You'll hear, of course, that the rich already pay plenty in taxes. And what about people who pay no federal income taxes at all? (That's largely an effect of the Earned Income Tax Credit, a highly efficient way of aiding the working poor that was enacted under the Ford administration and expanded by President Reagan. People who owe no net income taxes as a result nonetheless do pay other taxes, such as payroll taxes.)
One reason so many people pay no net income tax is that so much of the nation's income has shifted to the rich — more precisely, to the richest of the rich. And if rich households now pay a greater percentage of the US tax bill, it's because (to paraphrase bank robber Willie Sutton), that's where the money is. Even so, Americans' current tax burden is at its lowest since 1950, and the share of income paid in taxes by the very richest has dropped from 30% to 18%.
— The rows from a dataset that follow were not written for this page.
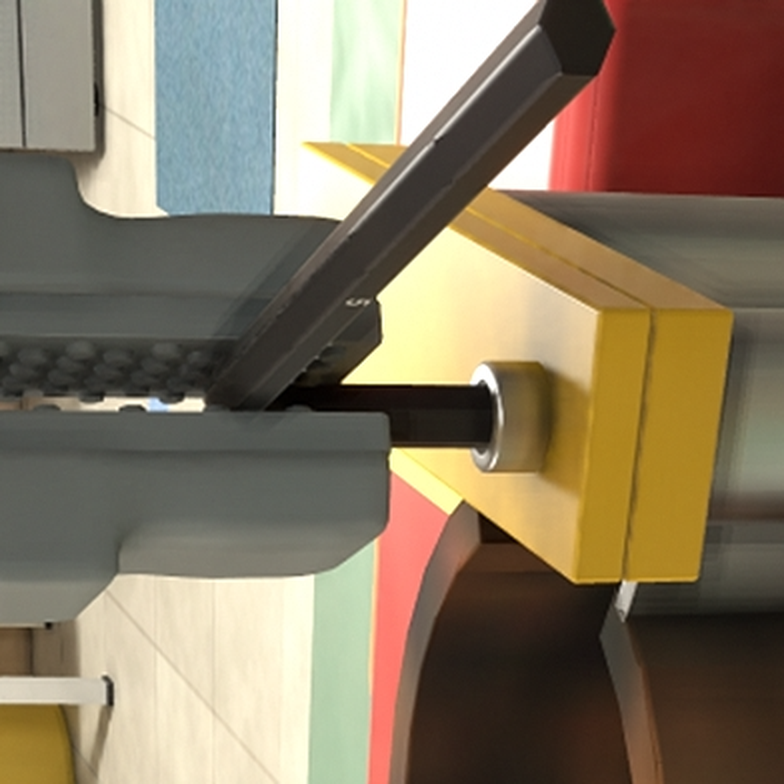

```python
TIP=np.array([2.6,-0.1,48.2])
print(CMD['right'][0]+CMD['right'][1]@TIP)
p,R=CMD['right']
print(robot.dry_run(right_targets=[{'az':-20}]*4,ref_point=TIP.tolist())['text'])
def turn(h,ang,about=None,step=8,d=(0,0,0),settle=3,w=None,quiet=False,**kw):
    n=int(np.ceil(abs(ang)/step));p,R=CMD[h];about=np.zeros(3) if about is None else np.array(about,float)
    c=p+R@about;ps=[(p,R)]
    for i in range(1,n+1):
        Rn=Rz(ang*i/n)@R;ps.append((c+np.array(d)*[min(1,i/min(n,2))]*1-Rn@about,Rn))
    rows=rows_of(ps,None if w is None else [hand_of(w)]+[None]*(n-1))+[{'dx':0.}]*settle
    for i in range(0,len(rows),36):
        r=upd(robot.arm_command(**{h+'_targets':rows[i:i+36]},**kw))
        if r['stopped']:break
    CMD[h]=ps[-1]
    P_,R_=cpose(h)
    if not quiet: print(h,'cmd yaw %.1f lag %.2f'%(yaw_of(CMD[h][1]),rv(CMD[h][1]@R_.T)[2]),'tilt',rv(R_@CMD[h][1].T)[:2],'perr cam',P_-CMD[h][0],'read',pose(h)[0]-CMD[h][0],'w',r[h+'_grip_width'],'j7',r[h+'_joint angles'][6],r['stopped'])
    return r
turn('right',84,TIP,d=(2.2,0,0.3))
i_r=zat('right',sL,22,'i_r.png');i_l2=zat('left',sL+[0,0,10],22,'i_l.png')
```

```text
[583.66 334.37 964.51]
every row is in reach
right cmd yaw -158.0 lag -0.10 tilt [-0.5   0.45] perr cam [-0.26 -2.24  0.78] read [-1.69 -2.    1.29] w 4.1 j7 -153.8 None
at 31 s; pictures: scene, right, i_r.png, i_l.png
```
According to a recent report by the nonpartisan Congressional Budget Office, the bottom 80% of US households by income now earn less than half of total income. Virtually all the shift of income away from lower- and middle-income Americans has gone to the highest-earning 1%. When the Occupy protesters rant about what's become of "the 99%," they're right.
Indeed, Krugman notes that saying the bulk of the upward shift of America's wealth has gone to the richest 1% may be setting the cutoff too low. It's actually more like "the 99.9%" who have suffered income stagnation and economic uncertainty while the top 0.1% have prospered. An earlier report found that two-thirds of income gains have gone to the richest one-thousandth of Americans, whose incomes soared 400% from 1979 to 2005.
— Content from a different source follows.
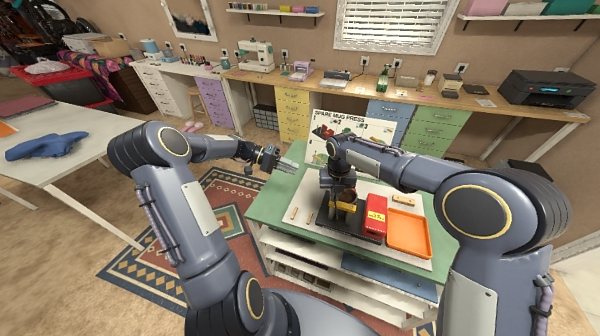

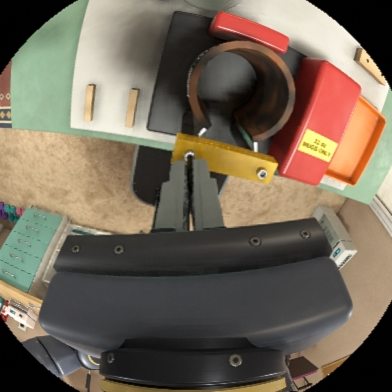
The defenders of America's new oligarchy will argue that this is as it should be, because these rich folks are "job creators." Far from being heroic entrepreneurs, however, the wealthiest Americans are mostly overpaid corporate executives who've balanced their firms' bottom lines by cutting jobs or shipping them overseas.
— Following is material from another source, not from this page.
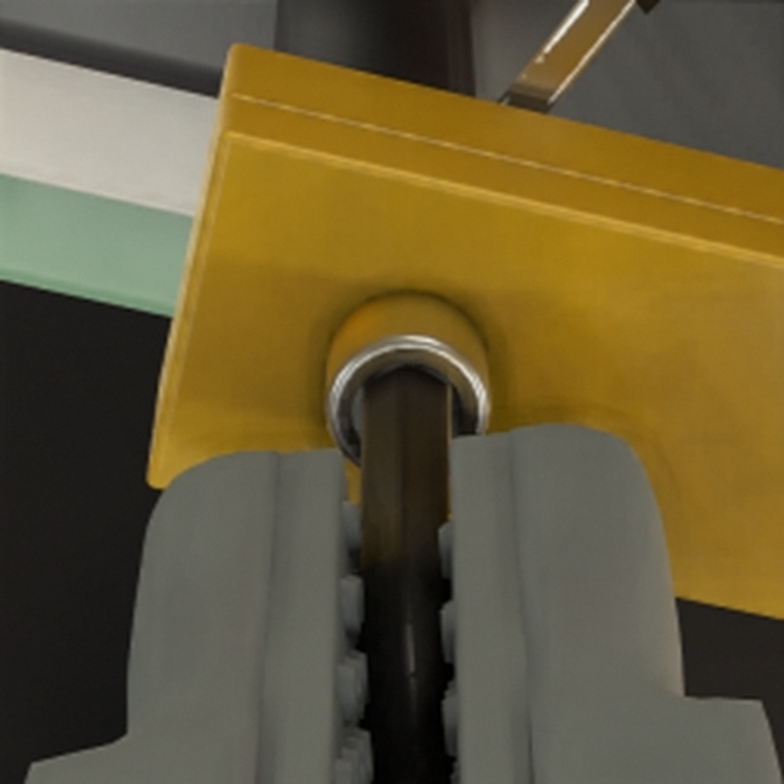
There's nothing wrong with getting rich — that's the American dream. But there's a difference between a Steve Jobs or a Bill Gates, who built empires from scratch while enriching plenty of others along the way, and, say, Transocean Ltd. CEO Stephen L. Newman, who earned $6.6 million in salary, bonuses and other compensation in 2010. That's almost $1 million more than the prior year, and he's getting a 22% raise for 2011. Transocean, you'll recall, built and staffed the Deepwater Horizon oil rig that exploded in April 2010, killing 11 people and gushing crude oil into the Gulf of Mexico for 86 days. Imagine if Newman's company had enjoyed a good year!
Is it "class warfare" to complain about such outrages? Don't kid yourselves: Class warfare has been going on for a long time now, and Wall Street is winning. At least Occupy Wall Street, for all its fuzziness and eccentricities, is finally fighting back.
David A. Fryxell is editor and publisher of Desert Exposure.